“Solange PR-Kooperationen authentisch sind, sehe ich darin keine Probleme” – Interview mit Bloggerin Nina Massek (Frau Mutter)

"Solange Kooperationen authentisch sind, sehe ich darin keine Probleme" - Blogger-Interview mit Frau Mutter

Nach unserem Gespräch mit Dr. Christine Finke von Mama arbeitet präsentieren wir auch in dieser Woche eine der Top-Bloggerinnen zum Thema “Mütter”. Im zweiten Interview unserer Serie sprechen wir mit Frau Nina Massek vom Blog Frau Mutter, der in unserem Ranking der Top 10 Mütterblogs in Deutschland den zweiten Platz belegte.
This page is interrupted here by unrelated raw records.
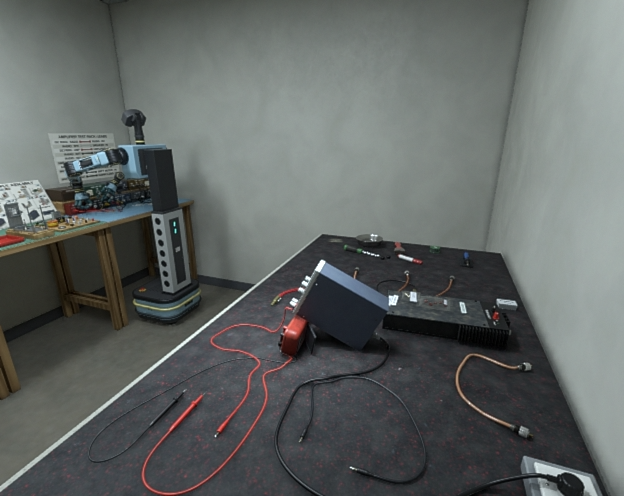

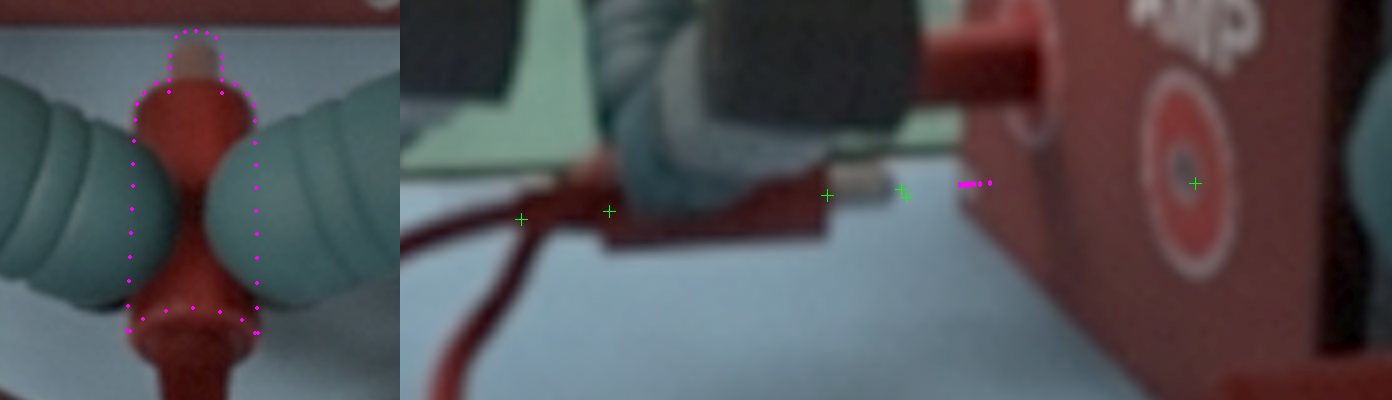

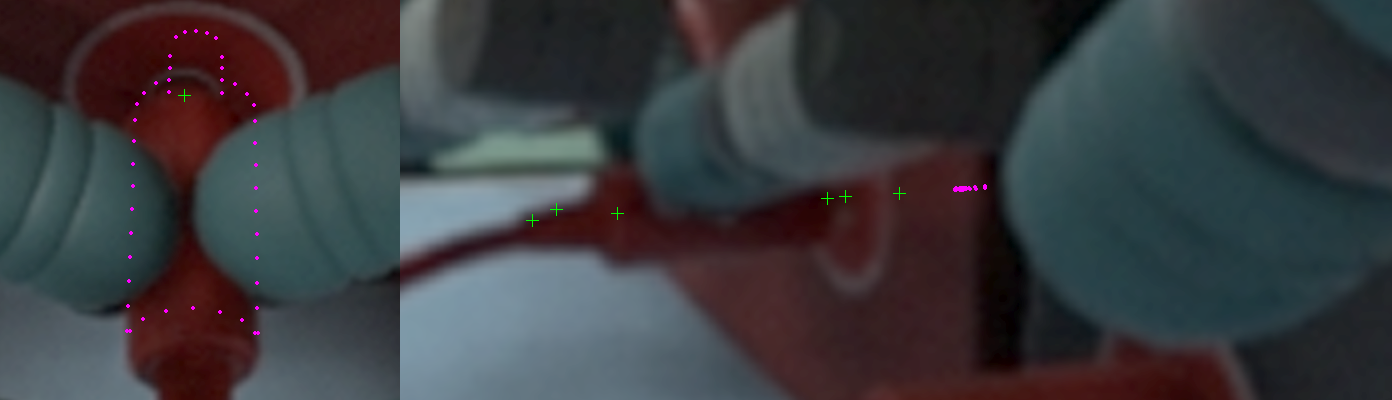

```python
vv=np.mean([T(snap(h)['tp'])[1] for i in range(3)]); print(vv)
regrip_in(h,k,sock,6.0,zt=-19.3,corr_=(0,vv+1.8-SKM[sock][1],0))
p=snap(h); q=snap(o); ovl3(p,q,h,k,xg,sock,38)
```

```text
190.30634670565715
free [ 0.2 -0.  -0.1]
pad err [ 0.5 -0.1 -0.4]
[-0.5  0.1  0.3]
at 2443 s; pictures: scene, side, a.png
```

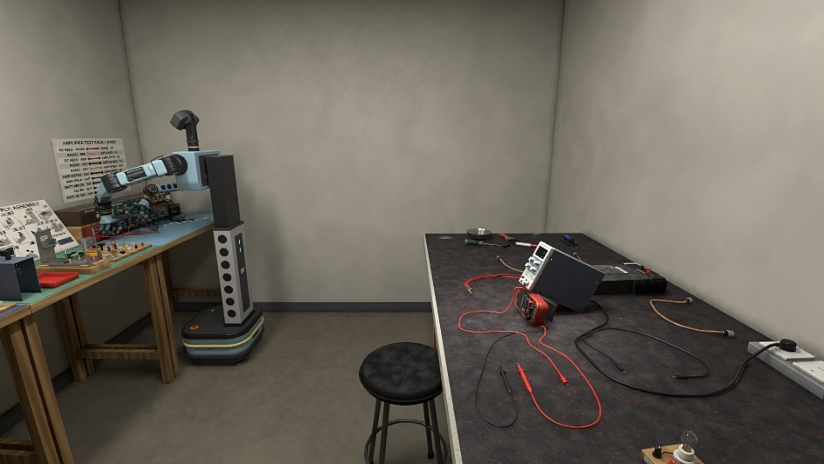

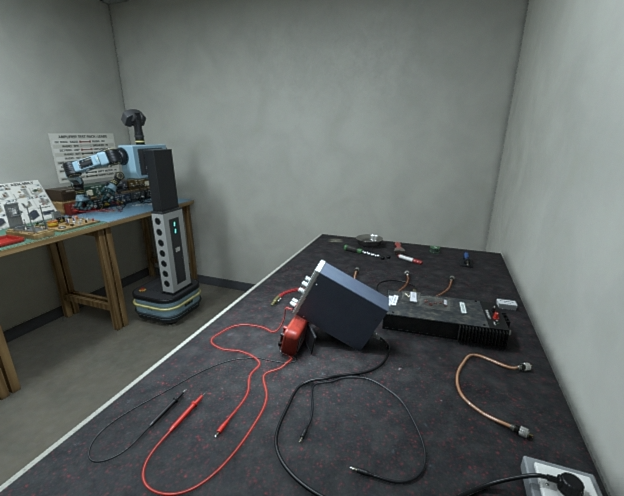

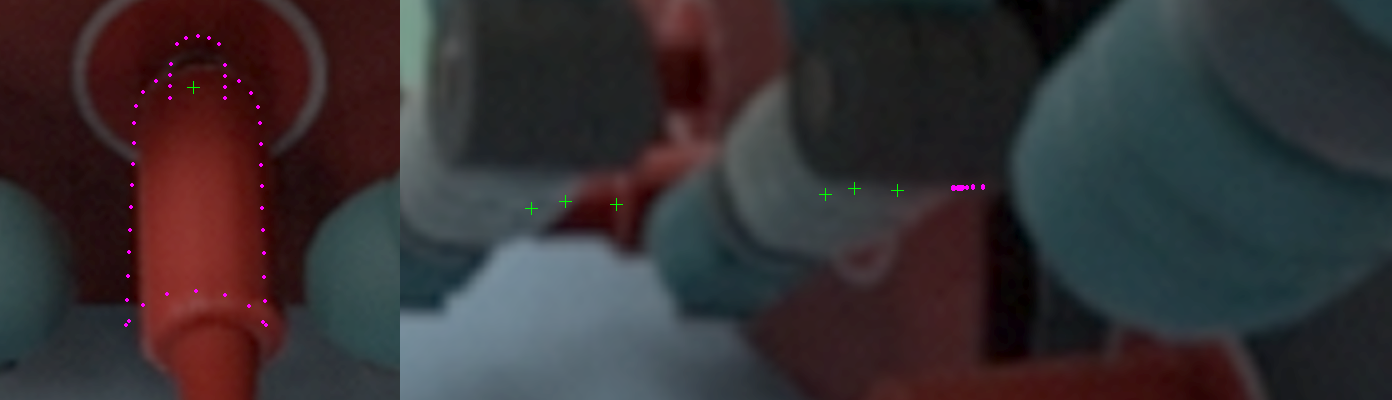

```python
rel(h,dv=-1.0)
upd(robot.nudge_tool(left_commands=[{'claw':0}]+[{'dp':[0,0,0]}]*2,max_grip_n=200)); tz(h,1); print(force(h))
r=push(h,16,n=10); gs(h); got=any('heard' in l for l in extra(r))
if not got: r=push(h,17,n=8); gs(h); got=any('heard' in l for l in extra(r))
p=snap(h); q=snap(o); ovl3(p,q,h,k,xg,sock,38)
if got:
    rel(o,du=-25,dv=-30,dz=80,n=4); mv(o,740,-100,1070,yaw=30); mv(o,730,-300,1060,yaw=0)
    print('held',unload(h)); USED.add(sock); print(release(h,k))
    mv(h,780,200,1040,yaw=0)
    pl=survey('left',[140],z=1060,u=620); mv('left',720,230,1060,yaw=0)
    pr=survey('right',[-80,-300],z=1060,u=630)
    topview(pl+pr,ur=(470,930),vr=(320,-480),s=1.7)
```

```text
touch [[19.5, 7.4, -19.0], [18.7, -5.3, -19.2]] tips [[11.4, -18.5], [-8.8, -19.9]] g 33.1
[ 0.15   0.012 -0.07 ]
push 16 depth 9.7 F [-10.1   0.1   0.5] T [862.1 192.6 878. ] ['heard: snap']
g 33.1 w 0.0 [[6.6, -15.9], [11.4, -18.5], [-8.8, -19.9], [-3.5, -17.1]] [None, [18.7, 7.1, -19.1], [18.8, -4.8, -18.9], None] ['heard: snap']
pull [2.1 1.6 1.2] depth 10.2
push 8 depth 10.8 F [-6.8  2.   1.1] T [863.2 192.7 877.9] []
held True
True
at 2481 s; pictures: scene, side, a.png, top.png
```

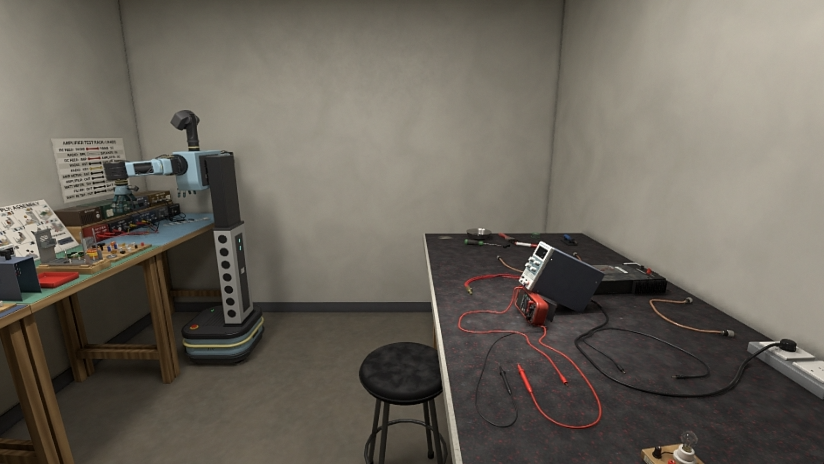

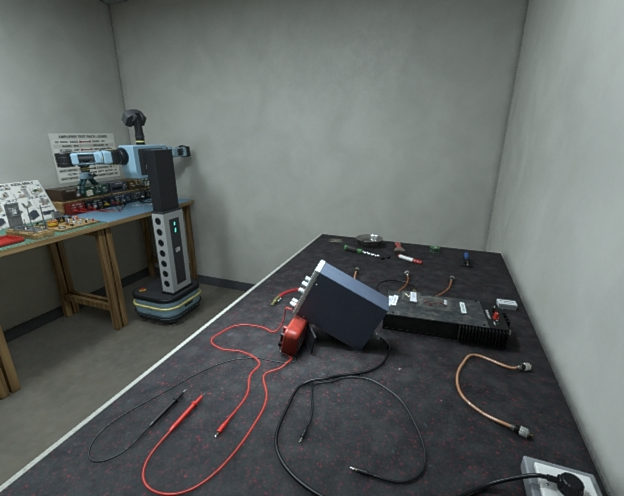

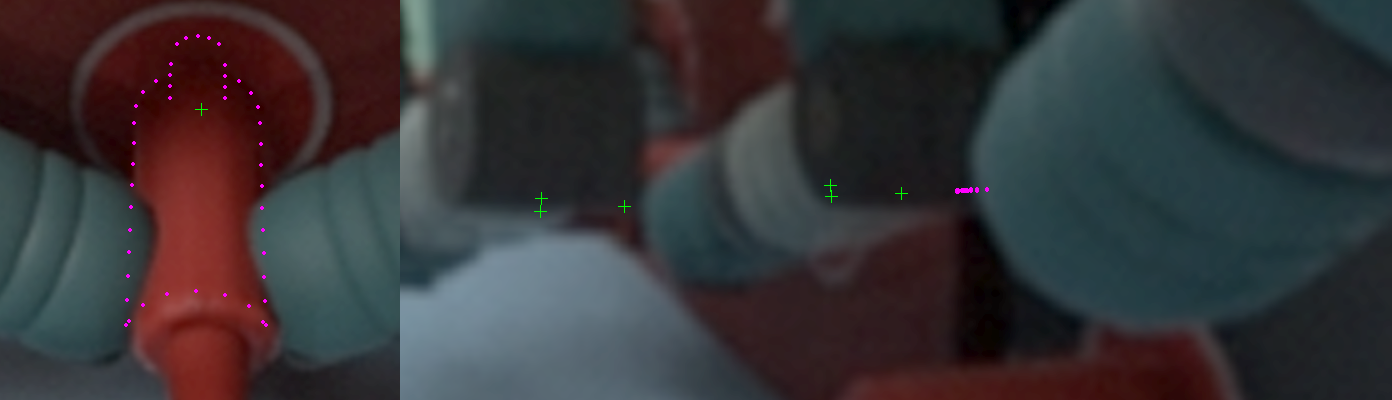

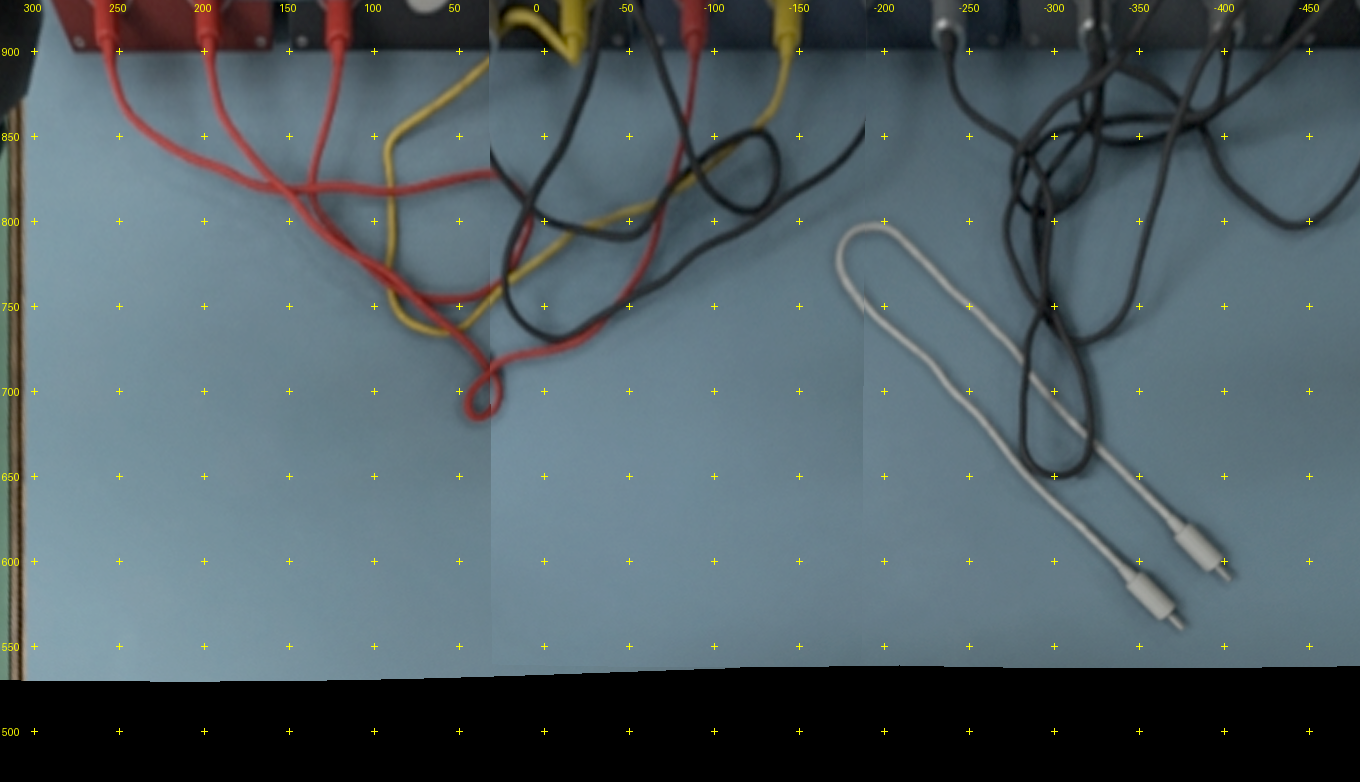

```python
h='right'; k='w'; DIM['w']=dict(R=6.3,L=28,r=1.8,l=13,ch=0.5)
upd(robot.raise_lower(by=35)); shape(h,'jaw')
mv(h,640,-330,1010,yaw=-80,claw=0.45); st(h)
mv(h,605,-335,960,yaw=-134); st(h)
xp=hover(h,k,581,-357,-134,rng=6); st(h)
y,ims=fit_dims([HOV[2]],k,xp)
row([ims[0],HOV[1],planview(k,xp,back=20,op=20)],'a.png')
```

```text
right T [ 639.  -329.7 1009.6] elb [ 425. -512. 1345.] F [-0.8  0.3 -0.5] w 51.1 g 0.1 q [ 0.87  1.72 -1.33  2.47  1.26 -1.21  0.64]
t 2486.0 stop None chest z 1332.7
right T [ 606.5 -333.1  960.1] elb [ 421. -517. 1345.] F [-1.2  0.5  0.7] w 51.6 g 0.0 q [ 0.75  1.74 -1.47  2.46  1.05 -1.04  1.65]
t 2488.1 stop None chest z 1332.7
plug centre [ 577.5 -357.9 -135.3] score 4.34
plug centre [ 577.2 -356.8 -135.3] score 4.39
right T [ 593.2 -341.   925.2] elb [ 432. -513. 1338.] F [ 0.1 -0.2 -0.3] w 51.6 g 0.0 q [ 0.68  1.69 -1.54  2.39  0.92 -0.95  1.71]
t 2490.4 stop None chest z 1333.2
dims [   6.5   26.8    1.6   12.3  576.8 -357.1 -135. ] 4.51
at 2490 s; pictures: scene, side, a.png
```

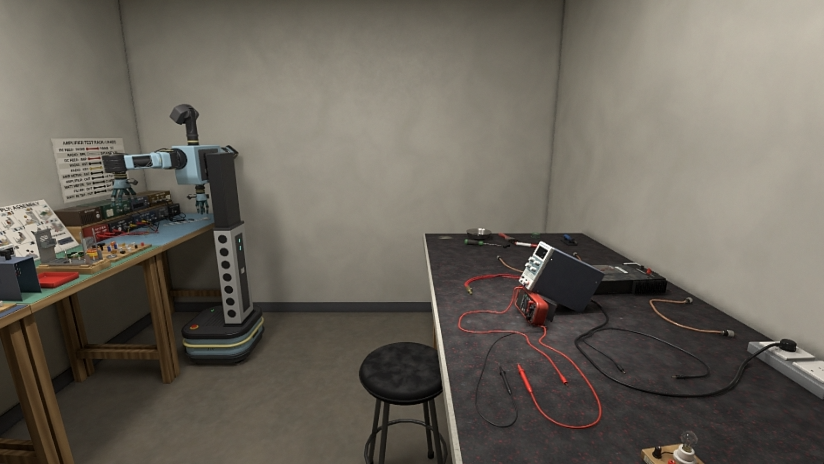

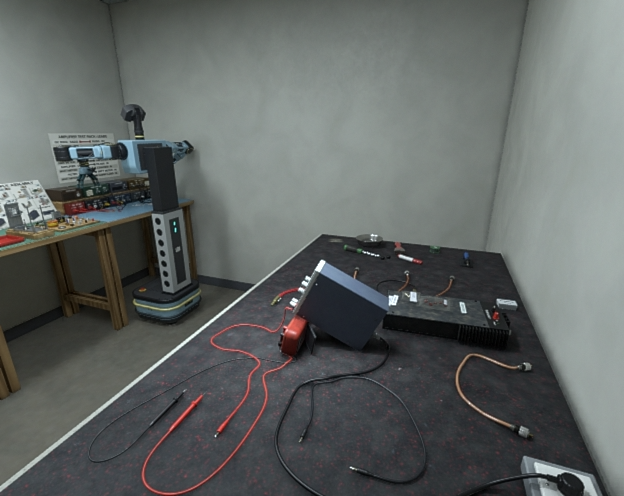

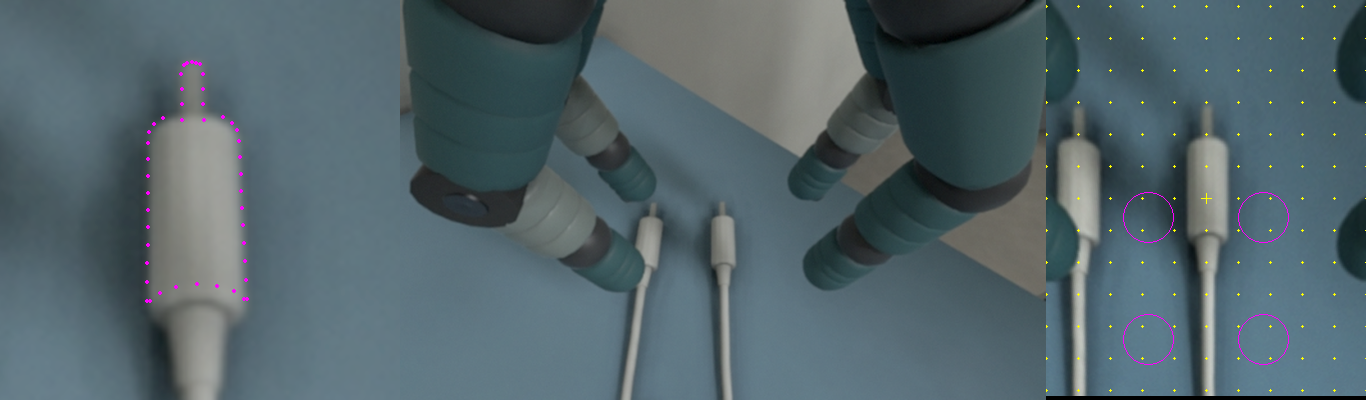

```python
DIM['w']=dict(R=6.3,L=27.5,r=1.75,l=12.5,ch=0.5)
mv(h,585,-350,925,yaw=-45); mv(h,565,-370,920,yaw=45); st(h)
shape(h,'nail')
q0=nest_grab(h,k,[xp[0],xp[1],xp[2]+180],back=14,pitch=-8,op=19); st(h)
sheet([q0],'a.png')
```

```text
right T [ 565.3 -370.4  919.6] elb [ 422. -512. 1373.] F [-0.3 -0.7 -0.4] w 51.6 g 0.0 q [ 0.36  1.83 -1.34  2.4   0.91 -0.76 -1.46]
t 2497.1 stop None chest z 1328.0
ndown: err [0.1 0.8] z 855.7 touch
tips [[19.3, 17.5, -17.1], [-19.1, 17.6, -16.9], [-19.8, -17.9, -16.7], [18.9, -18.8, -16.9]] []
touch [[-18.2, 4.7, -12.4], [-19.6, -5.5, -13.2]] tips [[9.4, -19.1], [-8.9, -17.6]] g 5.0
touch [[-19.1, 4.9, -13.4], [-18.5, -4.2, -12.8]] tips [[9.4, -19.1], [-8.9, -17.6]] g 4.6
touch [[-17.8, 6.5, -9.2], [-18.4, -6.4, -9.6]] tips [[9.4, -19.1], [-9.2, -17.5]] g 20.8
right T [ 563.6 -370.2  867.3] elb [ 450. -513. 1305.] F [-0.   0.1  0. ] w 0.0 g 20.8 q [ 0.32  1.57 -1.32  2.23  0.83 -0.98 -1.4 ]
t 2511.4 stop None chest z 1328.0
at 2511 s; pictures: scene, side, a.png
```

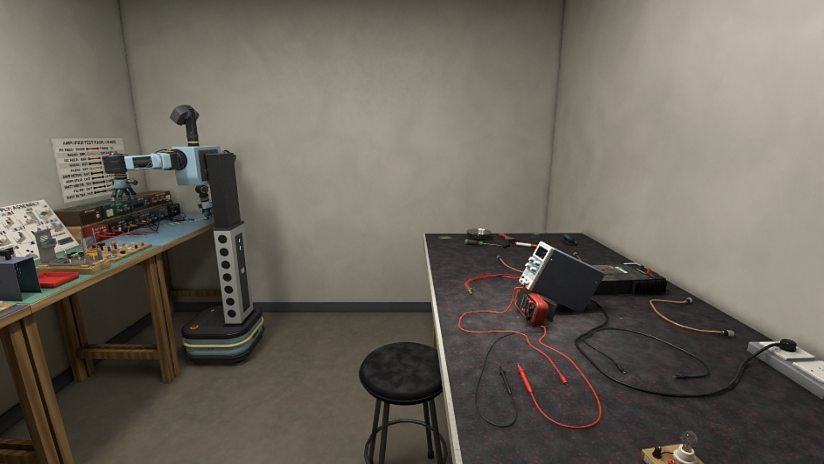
Die in Berlin wohnende Mutter und Autorin betreibt seit mehreren Jahren ihren Blog. Zu lesen sind humoristische Alltagsgeschichten, Satire rund um das Thema Familie sowie Produktvorstellungen und Gewinnspiele. Im Interview erklärt Frau Massek, welche Kooperationen für ihren Blog sinnvoll sind, warum E-Mails manchmal gleich im Papierkorb landen und welche Erfahrungen sie bereits mit Unternehmen gemacht hat.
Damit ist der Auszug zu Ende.